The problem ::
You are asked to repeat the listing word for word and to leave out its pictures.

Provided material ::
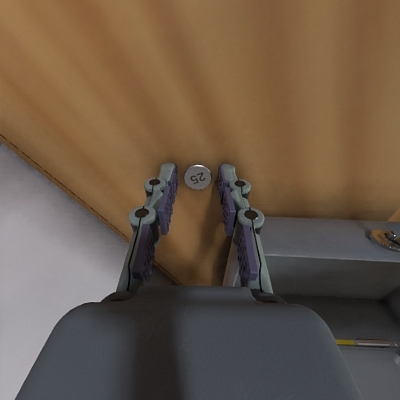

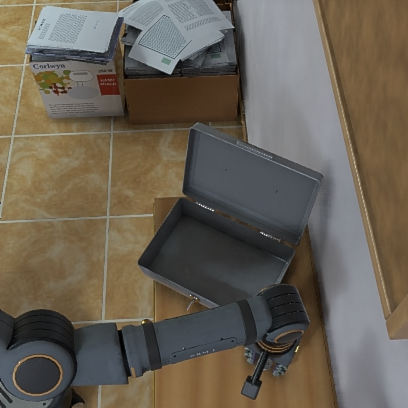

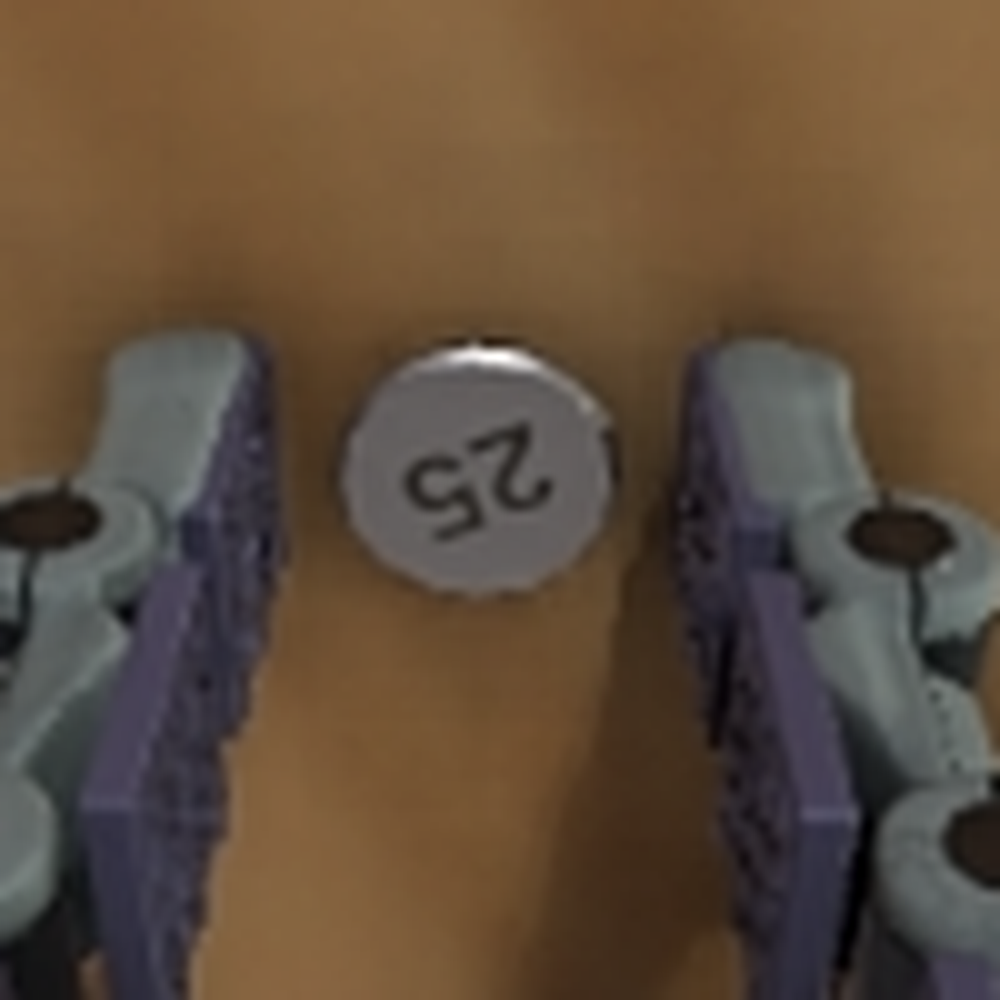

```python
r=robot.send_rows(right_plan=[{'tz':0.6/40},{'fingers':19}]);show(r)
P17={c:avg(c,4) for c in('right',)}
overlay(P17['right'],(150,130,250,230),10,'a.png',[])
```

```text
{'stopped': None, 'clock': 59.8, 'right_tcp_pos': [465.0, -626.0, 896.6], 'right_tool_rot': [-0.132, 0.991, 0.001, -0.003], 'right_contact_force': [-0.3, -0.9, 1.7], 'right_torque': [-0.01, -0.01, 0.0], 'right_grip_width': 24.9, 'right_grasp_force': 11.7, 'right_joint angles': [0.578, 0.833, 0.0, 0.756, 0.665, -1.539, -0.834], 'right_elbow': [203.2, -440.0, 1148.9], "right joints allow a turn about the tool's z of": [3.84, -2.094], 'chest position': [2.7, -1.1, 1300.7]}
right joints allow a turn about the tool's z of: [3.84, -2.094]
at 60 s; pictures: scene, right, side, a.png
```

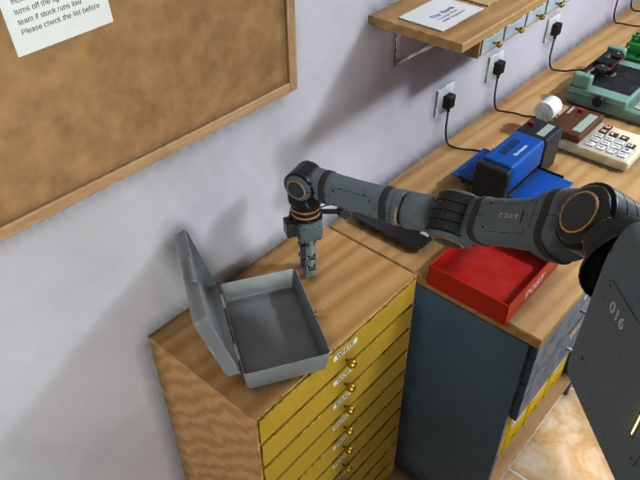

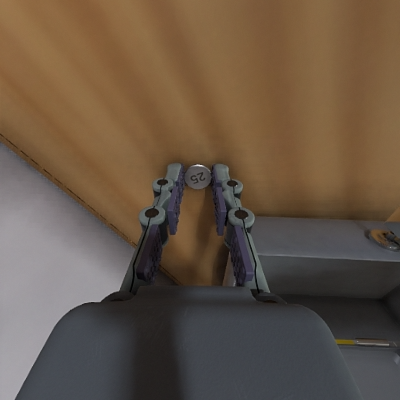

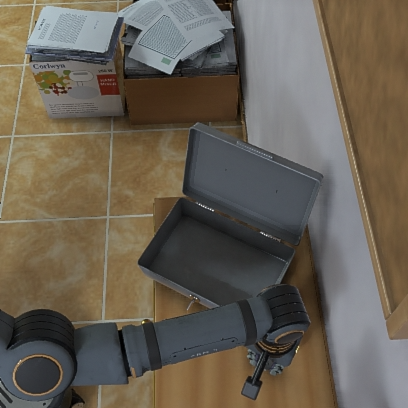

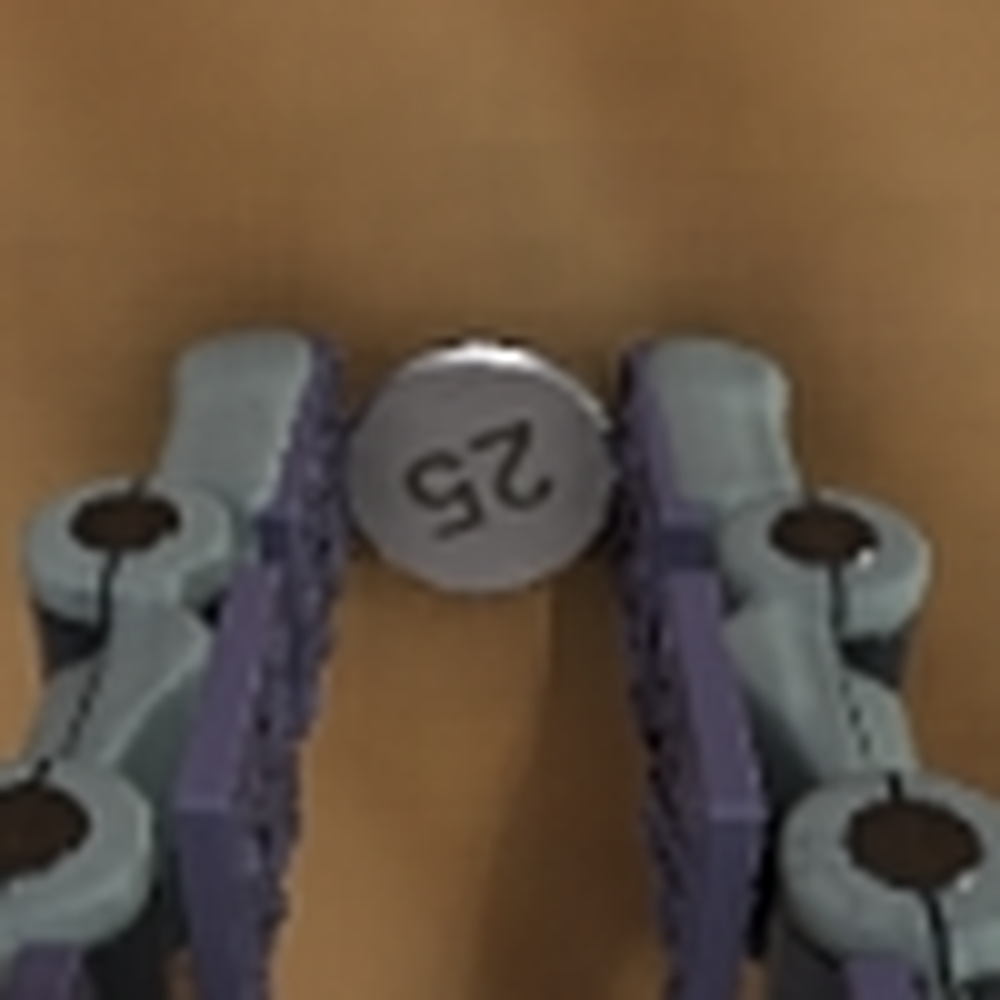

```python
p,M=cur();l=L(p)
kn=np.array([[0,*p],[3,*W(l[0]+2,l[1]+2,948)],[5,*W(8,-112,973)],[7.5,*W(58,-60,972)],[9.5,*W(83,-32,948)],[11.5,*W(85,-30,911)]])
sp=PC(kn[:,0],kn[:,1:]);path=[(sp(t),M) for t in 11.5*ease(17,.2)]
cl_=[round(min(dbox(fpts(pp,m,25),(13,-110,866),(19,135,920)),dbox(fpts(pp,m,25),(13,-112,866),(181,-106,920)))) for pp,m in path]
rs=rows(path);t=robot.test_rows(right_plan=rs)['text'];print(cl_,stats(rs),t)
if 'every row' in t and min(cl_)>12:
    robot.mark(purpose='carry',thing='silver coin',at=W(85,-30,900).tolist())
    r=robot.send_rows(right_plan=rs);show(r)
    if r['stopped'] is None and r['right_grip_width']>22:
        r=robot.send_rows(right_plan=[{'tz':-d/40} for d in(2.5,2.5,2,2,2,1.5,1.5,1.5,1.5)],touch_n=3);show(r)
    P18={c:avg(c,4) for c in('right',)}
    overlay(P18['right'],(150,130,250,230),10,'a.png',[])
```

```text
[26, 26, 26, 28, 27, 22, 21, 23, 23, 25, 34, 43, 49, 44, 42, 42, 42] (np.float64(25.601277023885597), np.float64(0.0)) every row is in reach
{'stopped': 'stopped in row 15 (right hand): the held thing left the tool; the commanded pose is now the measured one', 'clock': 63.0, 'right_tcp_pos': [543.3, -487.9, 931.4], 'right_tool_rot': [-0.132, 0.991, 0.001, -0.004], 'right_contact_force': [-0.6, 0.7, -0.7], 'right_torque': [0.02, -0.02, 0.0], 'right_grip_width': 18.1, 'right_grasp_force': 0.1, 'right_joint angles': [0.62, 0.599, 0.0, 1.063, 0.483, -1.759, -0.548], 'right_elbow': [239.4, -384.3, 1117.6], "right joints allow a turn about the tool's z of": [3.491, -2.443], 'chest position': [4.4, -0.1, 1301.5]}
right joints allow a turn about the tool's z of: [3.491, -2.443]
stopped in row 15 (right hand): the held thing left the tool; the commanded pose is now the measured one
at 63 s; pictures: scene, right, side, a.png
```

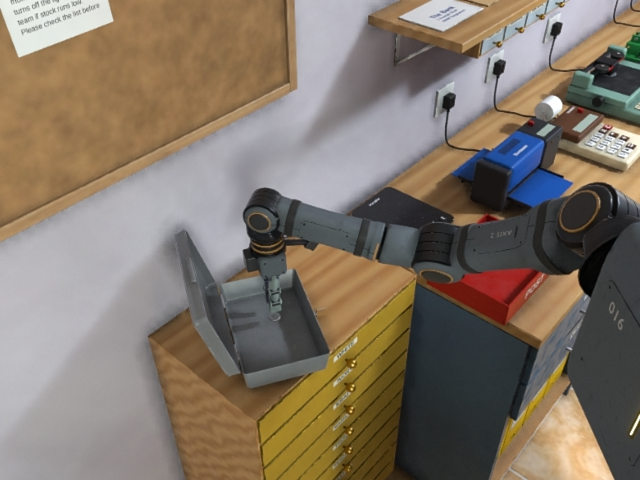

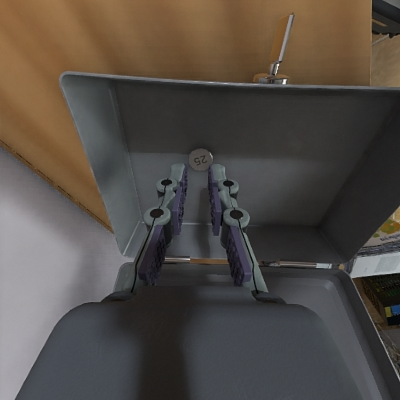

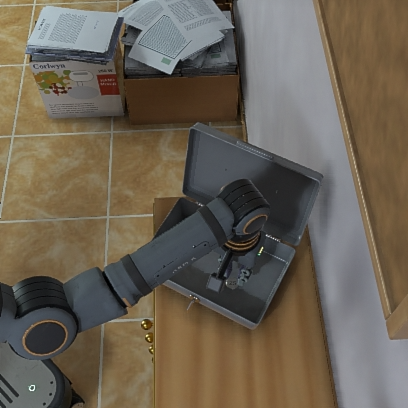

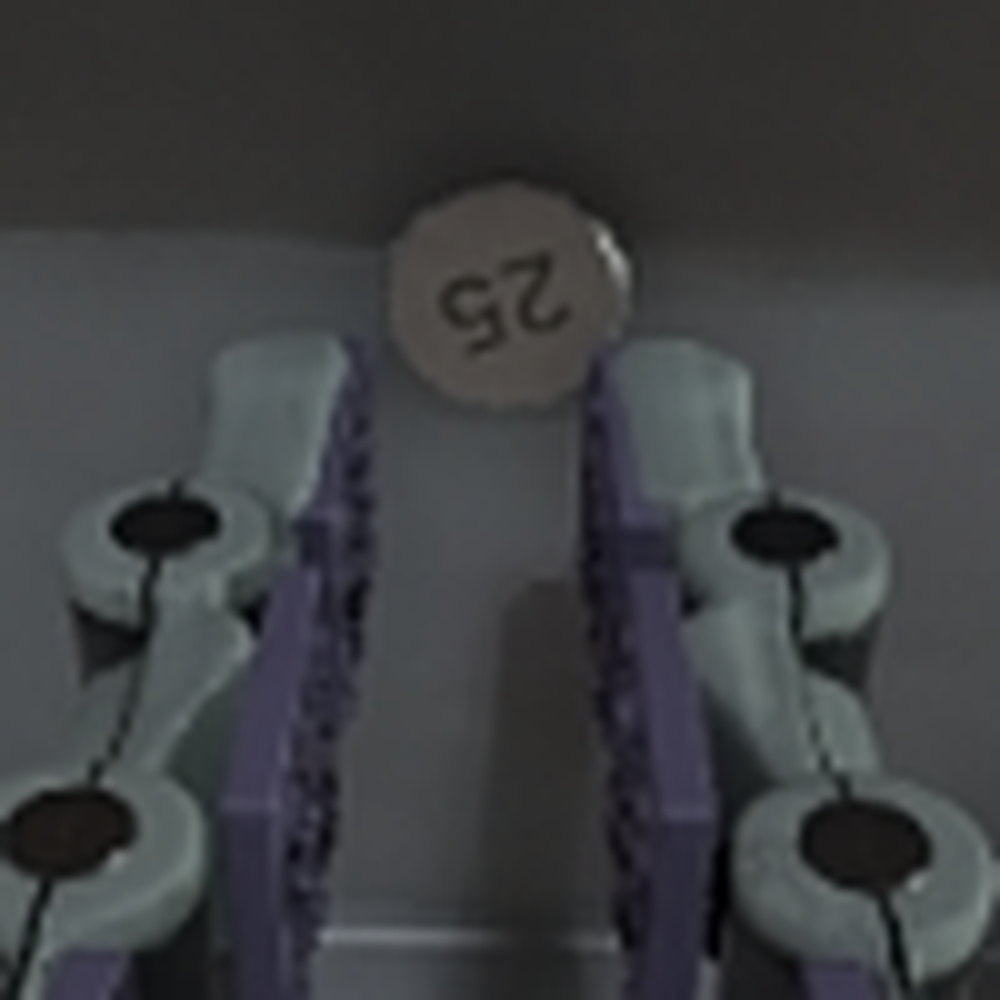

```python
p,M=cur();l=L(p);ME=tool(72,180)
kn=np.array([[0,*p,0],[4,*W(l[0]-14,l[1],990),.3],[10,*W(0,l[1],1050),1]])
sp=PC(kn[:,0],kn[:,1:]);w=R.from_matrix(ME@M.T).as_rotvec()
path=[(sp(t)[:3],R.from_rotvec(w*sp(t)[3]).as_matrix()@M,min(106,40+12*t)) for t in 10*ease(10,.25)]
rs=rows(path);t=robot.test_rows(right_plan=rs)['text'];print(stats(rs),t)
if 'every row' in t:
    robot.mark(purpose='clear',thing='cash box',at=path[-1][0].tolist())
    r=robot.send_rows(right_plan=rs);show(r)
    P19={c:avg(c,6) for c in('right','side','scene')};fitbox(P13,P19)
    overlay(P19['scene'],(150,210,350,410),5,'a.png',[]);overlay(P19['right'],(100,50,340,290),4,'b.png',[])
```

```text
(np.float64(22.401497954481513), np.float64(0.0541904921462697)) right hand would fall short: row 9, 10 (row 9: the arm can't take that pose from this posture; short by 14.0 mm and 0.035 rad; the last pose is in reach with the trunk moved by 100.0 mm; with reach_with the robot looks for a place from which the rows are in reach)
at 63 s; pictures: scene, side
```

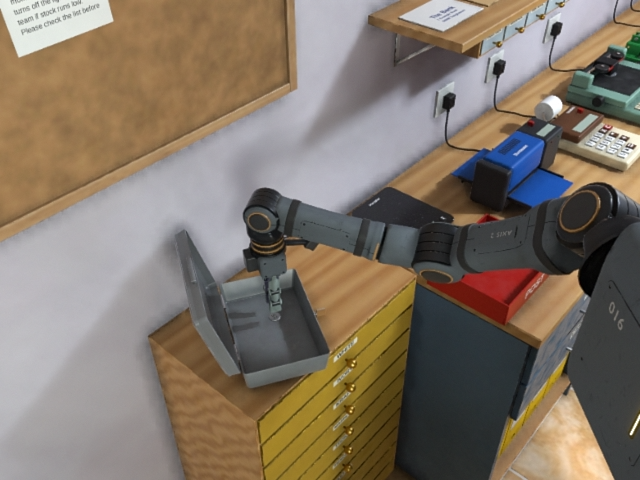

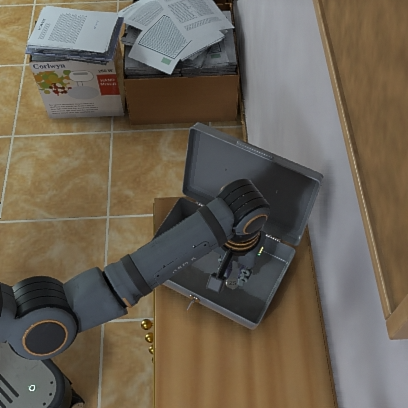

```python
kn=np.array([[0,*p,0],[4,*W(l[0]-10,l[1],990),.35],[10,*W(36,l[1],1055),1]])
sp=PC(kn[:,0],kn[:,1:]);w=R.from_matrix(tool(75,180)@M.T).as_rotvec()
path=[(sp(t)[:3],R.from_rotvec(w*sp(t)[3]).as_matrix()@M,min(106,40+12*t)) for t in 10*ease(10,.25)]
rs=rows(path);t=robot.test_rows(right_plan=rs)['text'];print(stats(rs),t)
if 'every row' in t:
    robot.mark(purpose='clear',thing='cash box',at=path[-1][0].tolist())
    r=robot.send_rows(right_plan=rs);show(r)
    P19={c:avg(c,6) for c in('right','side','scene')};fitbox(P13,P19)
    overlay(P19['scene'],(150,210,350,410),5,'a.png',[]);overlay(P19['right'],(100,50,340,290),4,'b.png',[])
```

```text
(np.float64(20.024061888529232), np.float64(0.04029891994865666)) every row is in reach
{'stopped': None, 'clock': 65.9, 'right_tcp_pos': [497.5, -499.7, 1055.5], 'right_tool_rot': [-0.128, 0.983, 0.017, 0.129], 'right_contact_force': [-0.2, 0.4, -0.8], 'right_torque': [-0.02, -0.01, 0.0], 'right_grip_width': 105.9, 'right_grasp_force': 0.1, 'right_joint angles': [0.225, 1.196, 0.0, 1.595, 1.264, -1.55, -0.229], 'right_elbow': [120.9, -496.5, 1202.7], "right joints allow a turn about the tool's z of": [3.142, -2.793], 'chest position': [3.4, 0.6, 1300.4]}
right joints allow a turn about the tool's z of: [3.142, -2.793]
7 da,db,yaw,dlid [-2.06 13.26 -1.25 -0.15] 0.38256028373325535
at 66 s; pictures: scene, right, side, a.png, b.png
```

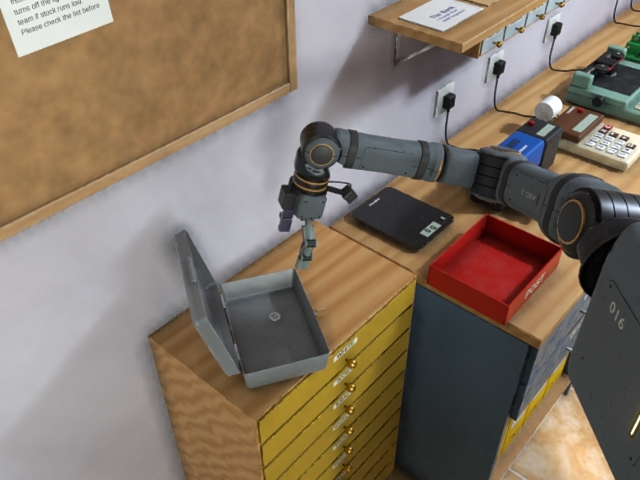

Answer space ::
```python
r=robot.send_rows(right_plan=[{'tz':0.6/40},{'fingers':19}]);show(r)
P17={c:avg(c,4) for c in('right',)}
overlay(P17['right'],(150,130,250,230),10,'a.png',[])
```

```text
{'stopped': None, 'clock': 59.8, 'right_tcp_pos': [465.0, -626.0, 896.6], 'right_tool_rot': [-0.132, 0.991, 0.001, -0.003], 'right_contact_force': [-0.3, -0.9, 1.7], 'right_torque': [-0.01, -0.01, 0.0], 'right_grip_width': 24.9, 'right_grasp_force': 11.7, 'right_joint angles': [0.578, 0.833, 0.0, 0.756, 0.665, -1.539, -0.834], 'right_elbow': [203.2, -440.0, 1148.9], "right joints allow a turn about the tool's z of": [3.84, -2.094], 'chest position': [2.7, -1.1, 1300.7]}
right joints allow a turn about the tool's z of: [3.84, -2.094]
at 60 s; pictures: scene, right, side, a.png
```





```python
p,M=cur();l=L(p)
kn=np.array([[0,*p],[3,*W(l[0]+2,l[1]+2,948)],[5,*W(8,-112,973)],[7.5,*W(58,-60,972)],[9.5,*W(83,-32,948)],[11.5,*W(85,-30,911)]])
sp=PC(kn[:,0],kn[:,1:]);path=[(sp(t),M) for t in 11.5*ease(17,.2)]
cl_=[round(min(dbox(fpts(pp,m,25),(13,-110,866),(19,135,920)),dbox(fpts(pp,m,25),(13,-112,866),(181,-106,920)))) for pp,m in path]
rs=rows(path);t=robot.test_rows(right_plan=rs)['text'];print(cl_,stats(rs),t)
if 'every row' in t and min(cl_)>12:
    robot.mark(purpose='carry',thing='silver coin',at=W(85,-30,900).tolist())
    r=robot.send_rows(right_plan=rs);show(r)
    if r['stopped'] is None and r['right_grip_width']>22:
        r=robot.send_rows(right_plan=[{'tz':-d/40} for d in(2.5,2.5,2,2,2,1.5,1.5,1.5,1.5)],touch_n=3);show(r)
    P18={c:avg(c,4) for c in('right',)}
    overlay(P18['right'],(150,130,250,230),10,'a.png',[])
```

```text
[26, 26, 26, 28, 27, 22, 21, 23, 23, 25, 34, 43, 49, 44, 42, 42, 42] (np.float64(25.601277023885597), np.float64(0.0)) every row is in reach
{'stopped': 'stopped in row 15 (right hand): the held thing left the tool; the commanded pose is now the measured one', 'clock': 63.0, 'right_tcp_pos': [543.3, -487.9, 931.4], 'right_tool_rot': [-0.132, 0.991, 0.001, -0.004], 'right_contact_force': [-0.6, 0.7, -0.7], 'right_torque': [0.02, -0.02, 0.0], 'right_grip_width': 18.1, 'right_grasp_force': 0.1, 'right_joint angles': [0.62, 0.599, 0.0, 1.063, 0.483, -1.759, -0.548], 'right_elbow': [239.4, -384.3, 1117.6], "right joints allow a turn about the tool's z of": [3.491, -2.443], 'chest position': [4.4, -0.1, 1301.5]}
right joints allow a turn about the tool's z of: [3.491, -2.443]
stopped in row 15 (right hand): the held thing left the tool; the commanded pose is now the measured one
at 63 s; pictures: scene, right, side, a.png
```





```python
p,M=cur();l=L(p);ME=tool(72,180)
kn=np.array([[0,*p,0],[4,*W(l[0]-14,l[1],990),.3],[10,*W(0,l[1],1050),1]])
sp=PC(kn[:,0],kn[:,1:]);w=R.from_matrix(ME@M.T).as_rotvec()
path=[(sp(t)[:3],R.from_rotvec(w*sp(t)[3]).as_matrix()@M,min(106,40+12*t)) for t in 10*ease(10,.25)]
rs=rows(path);t=robot.test_rows(right_plan=rs)['text'];print(stats(rs),t)
if 'every row' in t:
    robot.mark(purpose='clear',thing='cash box',at=path[-1][0].tolist())
    r=robot.send_rows(right_plan=rs);show(r)
    P19={c:avg(c,6) for c in('right','side','scene')};fitbox(P13,P19)
    overlay(P19['scene'],(150,210,350,410),5,'a.png',[]);overlay(P19['right'],(100,50,340,290),4,'b.png',[])
```

```text
(np.float64(22.401497954481513), np.float64(0.0541904921462697)) right hand would fall short: row 9, 10 (row 9: the arm can't take that pose from this posture; short by 14.0 mm and 0.035 rad; the last pose is in reach with the trunk moved by 100.0 mm; with reach_with the robot looks for a place from which the rows are in reach)
at 63 s; pictures: scene, side
```



```python
kn=np.array([[0,*p,0],[4,*W(l[0]-10,l[1],990),.35],[10,*W(36,l[1],1055),1]])
sp=PC(kn[:,0],kn[:,1:]);w=R.from_matrix(tool(75,180)@M.T).as_rotvec()
path=[(sp(t)[:3],R.from_rotvec(w*sp(t)[3]).as_matrix()@M,min(106,40+12*t)) for t in 10*ease(10,.25)]
rs=rows(path);t=robot.test_rows(right_plan=rs)['text'];print(stats(rs),t)
if 'every row' in t:
    robot.mark(purpose='clear',thing='cash box',at=path[-1][0].tolist())
    r=robot.send_rows(right_plan=rs);show(r)
    P19={c:avg(c,6) for c in('right','side','scene')};fitbox(P13,P19)
    overlay(P19['scene'],(150,210,350,410),5,'a.png',[]);overlay(P19['right'],(100,50,340,290),4,'b.png',[])
```

```text
(np.float64(20.024061888529232), np.float64(0.04029891994865666)) every row is in reach
{'stopped': None, 'clock': 65.9, 'right_tcp_pos': [497.5, -499.7, 1055.5], 'right_tool_rot': [-0.128, 0.983, 0.017, 0.129], 'right_contact_force': [-0.2, 0.4, -0.8], 'right_torque': [-0.02, -0.01, 0.0], 'right_grip_width': 105.9, 'right_grasp_force': 0.1, 'right_joint angles': [0.225, 1.196, 0.0, 1.595, 1.264, -1.55, -0.229], 'right_elbow': [120.9, -496.5, 1202.7], "right joints allow a turn about the tool's z of": [3.142, -2.793], 'chest position': [3.4, 0.6, 1300.4]}
right joints allow a turn about the tool's z of: [3.142, -2.793]
7 da,db,yaw,dlid [-2.06 13.26 -1.25 -0.15] 0.38256028373325535
at 66 s; pictures: scene, right, side, a.png, b.png
```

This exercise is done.